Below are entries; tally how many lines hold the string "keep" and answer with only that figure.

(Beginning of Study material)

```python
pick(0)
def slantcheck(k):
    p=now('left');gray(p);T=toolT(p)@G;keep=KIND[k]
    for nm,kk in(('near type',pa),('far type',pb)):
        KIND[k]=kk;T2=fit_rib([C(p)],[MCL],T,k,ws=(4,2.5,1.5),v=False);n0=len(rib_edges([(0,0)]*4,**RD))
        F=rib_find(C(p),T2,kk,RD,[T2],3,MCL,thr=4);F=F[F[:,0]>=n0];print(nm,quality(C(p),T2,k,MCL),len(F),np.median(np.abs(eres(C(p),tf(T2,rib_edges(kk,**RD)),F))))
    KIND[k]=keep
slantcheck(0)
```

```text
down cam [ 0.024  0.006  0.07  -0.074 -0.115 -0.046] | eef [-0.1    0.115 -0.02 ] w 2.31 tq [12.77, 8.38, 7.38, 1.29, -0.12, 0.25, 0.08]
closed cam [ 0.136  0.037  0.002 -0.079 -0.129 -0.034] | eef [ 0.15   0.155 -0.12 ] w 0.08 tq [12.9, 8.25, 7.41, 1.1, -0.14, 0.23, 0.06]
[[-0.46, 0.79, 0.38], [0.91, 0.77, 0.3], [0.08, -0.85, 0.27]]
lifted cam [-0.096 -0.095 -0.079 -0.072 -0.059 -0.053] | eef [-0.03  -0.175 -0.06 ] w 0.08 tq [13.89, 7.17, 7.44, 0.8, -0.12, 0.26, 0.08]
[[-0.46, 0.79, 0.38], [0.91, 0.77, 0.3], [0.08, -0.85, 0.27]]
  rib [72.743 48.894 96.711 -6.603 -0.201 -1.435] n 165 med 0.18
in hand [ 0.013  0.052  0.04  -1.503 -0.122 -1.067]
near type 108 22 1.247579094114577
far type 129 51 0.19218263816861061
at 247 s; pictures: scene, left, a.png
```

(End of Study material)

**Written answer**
2